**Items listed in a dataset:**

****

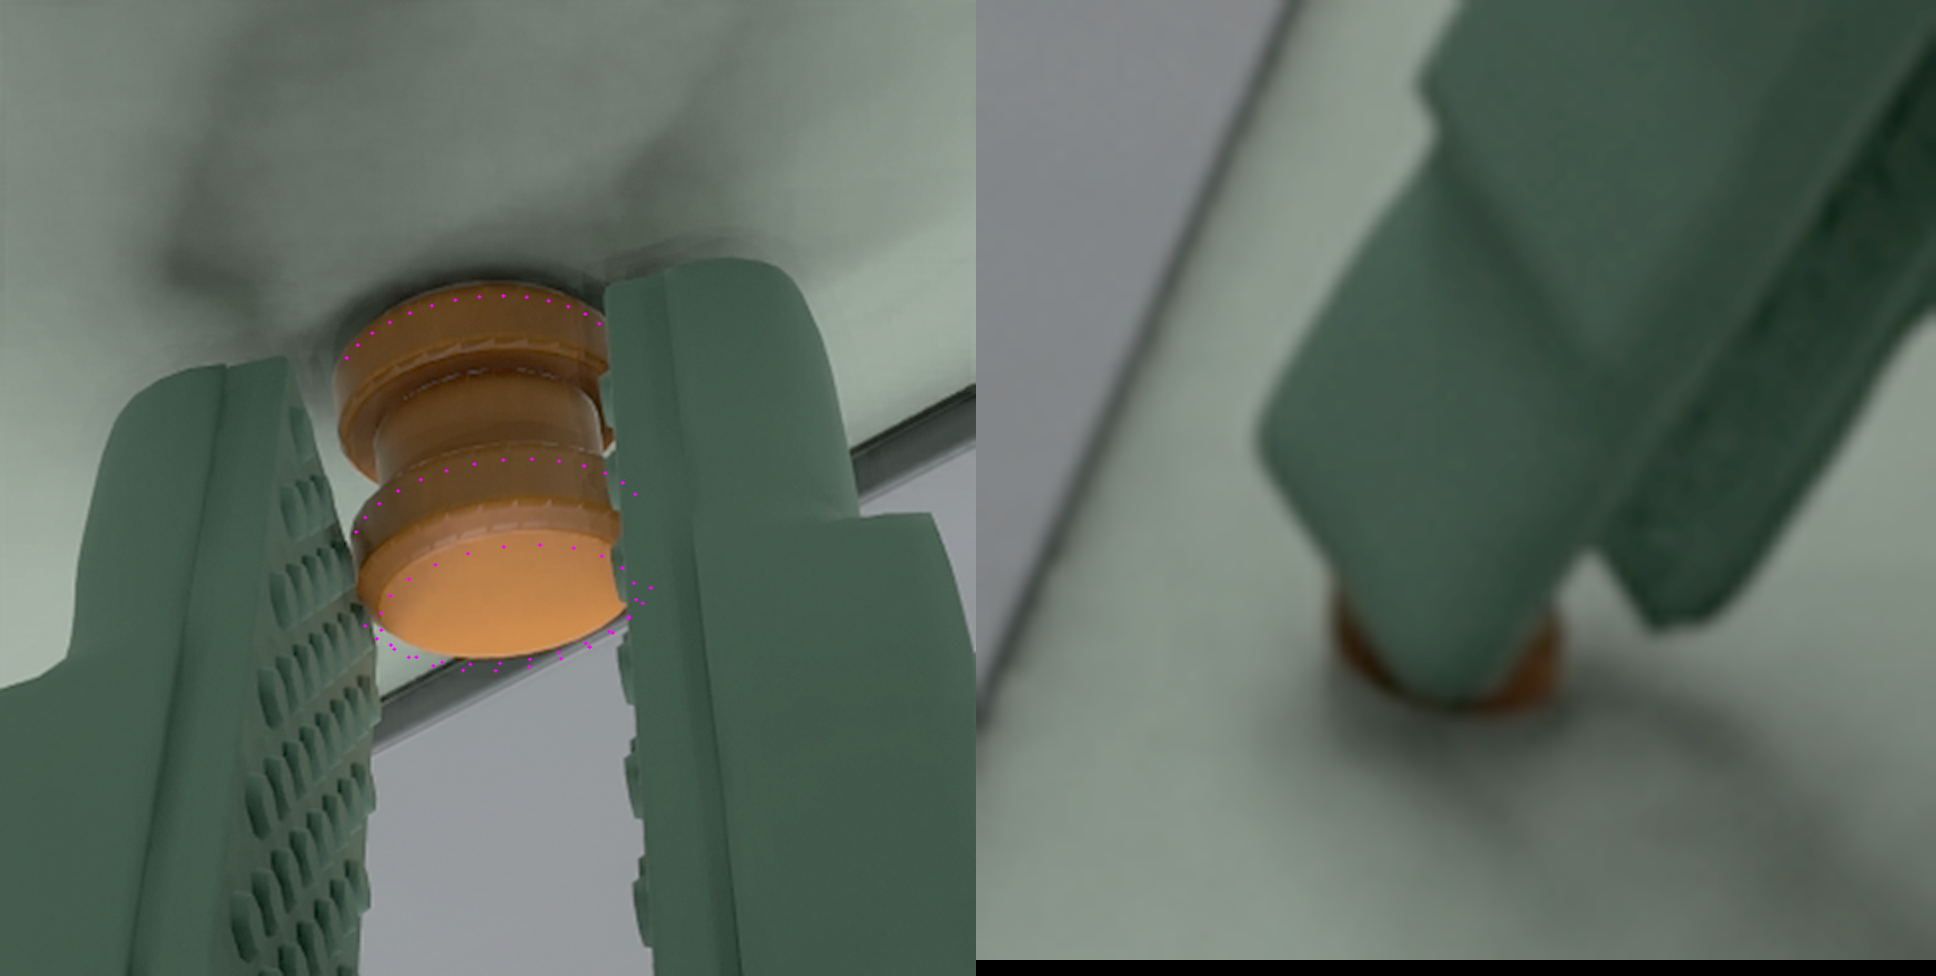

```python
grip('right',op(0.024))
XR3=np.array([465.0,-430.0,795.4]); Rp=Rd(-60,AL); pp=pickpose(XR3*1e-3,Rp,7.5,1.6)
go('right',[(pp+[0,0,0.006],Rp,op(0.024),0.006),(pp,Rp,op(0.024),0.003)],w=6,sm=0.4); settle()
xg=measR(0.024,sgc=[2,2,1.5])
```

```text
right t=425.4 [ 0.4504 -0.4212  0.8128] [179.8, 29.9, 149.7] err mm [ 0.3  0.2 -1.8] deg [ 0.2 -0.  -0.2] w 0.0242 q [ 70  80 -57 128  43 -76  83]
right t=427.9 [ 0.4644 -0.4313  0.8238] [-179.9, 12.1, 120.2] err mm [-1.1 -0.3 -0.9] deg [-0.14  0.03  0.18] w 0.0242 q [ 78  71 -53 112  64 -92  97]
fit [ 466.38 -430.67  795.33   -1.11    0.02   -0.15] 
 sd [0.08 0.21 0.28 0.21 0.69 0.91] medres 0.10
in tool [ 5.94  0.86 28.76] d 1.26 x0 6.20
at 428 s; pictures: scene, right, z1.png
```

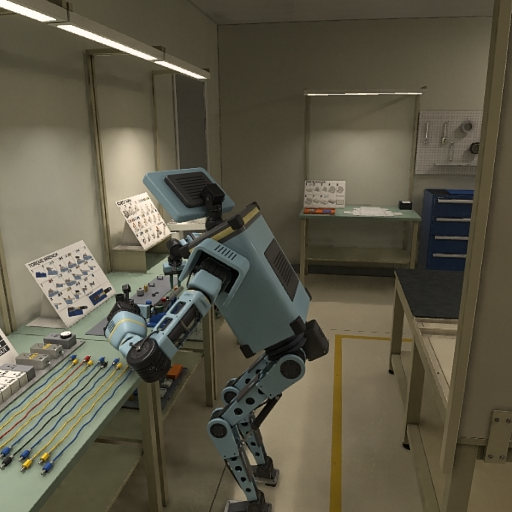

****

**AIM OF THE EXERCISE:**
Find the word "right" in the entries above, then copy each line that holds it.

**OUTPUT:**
grip('right',op(0.024))
go('right',[(pp+[0,0,0.006],Rp,op(0.024),0.006),(pp,Rp,op(0.024),0.003)],w=6,sm=0.4); settle()
right t=425.4 [ 0.4504 -0.4212  0.8128] [179.8, 29.9, 149.7] err mm [ 0.3  0.2 -1.8] deg [ 0.2 -0.  -0.2] w 0.0242 q [ 70  80 -57 128  43 -76  83]
right t=427.9 [ 0.4644 -0.4313  0.8238] [-179.9, 12.1, 120.2] err mm [-1.1 -0.3 -0.9] deg [-0.14  0.03  0.18] w 0.0242 q [ 78  71 -53 112  64 -92  97]
at 428 s; pictures: scene, right, z1.png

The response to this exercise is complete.